Dotacje z Brukseli wsparły nowe oczyszczalnie ścieków, mosty, drogi, ale także szkolne boiska czy parki.
Plany na najbliższe lata były równie imponujące. Problem w tym, że w efekcie zaostrzenia przez resort finansów przepisów regulujących możliwości zadłużania się przez samorządy wiele projektów może zostać na papierze. Stracą na tym nie tylko poszczególne gminy czy miasta, ale i cała gospodarka.

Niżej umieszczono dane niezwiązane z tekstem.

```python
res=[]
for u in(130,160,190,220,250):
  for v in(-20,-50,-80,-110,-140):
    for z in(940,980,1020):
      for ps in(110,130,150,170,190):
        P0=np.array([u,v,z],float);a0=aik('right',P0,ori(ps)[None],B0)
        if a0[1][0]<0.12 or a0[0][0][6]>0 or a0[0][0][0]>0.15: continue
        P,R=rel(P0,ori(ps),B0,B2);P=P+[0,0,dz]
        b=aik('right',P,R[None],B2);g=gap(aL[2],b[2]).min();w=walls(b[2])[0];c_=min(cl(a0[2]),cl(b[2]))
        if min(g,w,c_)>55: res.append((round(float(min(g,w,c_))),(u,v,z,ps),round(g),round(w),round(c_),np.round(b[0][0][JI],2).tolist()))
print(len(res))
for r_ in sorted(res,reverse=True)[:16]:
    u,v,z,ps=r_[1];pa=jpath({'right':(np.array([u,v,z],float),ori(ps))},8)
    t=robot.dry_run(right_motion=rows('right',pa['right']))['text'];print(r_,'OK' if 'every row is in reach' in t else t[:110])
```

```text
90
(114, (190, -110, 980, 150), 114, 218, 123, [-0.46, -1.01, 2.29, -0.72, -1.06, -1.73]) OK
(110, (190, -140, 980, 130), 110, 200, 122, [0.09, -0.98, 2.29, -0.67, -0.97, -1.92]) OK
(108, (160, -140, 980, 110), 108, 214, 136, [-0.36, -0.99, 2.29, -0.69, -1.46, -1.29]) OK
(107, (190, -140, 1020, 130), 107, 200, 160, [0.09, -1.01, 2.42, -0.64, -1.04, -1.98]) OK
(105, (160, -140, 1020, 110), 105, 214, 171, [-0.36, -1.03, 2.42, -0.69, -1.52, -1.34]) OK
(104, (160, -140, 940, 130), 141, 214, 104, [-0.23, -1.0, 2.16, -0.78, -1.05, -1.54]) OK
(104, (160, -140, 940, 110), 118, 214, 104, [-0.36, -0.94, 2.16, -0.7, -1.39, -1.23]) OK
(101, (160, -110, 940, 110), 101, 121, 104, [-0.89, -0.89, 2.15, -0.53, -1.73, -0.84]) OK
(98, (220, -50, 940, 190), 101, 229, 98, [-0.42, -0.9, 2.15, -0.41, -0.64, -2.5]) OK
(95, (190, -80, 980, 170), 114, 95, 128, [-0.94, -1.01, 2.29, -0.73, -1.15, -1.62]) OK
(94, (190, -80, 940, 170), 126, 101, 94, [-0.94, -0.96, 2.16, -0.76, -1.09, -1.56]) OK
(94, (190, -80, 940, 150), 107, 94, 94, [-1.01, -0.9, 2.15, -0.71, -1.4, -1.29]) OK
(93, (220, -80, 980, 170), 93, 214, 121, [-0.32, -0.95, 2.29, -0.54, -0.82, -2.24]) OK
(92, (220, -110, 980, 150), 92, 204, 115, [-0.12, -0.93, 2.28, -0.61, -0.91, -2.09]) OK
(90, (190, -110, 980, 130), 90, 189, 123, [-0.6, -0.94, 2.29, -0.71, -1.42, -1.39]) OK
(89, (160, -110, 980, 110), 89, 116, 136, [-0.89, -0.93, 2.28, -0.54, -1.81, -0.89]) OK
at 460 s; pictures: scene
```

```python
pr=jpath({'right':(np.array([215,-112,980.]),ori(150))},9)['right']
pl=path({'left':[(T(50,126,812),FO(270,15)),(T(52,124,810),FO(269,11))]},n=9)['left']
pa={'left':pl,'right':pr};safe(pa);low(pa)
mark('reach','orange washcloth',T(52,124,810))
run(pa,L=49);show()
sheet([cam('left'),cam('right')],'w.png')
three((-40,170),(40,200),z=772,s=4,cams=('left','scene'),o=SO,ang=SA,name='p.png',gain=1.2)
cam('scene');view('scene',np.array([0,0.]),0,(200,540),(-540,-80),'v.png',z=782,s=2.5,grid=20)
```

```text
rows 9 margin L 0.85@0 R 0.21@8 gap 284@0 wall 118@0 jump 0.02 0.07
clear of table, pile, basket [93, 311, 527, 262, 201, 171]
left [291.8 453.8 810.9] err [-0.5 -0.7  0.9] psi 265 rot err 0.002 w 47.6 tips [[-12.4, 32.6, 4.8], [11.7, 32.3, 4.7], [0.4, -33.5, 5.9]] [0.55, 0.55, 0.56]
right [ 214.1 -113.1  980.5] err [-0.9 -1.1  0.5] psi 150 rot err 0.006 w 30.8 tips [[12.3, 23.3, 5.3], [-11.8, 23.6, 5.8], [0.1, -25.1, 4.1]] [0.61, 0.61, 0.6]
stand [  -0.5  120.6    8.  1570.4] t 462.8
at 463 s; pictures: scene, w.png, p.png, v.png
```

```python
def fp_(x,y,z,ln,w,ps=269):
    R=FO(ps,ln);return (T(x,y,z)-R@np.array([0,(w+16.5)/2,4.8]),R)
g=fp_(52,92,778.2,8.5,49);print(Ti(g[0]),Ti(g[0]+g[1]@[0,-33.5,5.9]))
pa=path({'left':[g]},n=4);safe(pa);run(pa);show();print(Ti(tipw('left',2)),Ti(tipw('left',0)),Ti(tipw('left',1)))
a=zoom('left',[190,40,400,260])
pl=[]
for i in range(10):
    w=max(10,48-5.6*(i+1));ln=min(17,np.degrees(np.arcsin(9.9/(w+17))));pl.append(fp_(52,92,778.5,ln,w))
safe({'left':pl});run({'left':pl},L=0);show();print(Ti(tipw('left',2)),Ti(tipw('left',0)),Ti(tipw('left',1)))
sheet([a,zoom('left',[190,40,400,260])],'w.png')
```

Przedstawiciele lokalnych władz alarmowali w trakcie zorganizowanej przez „Rz" debaty, że Ministerstwo Finansów (przedstawiciel resortu nie znalazł czasu na merytoryczną dyskusję z samorządowcami) nie dało im żadnej możliwości stopniowego dostosowania się do nowych realiów. Zmienione przepisy mają obowiązywać już w przyszłym roku, czyli w szczytowym okresie wydawania dotacji unijnych z bieżącej perspektywy finansowej. Wiele samorządów ma już przygotowane projekty tych inwestycji.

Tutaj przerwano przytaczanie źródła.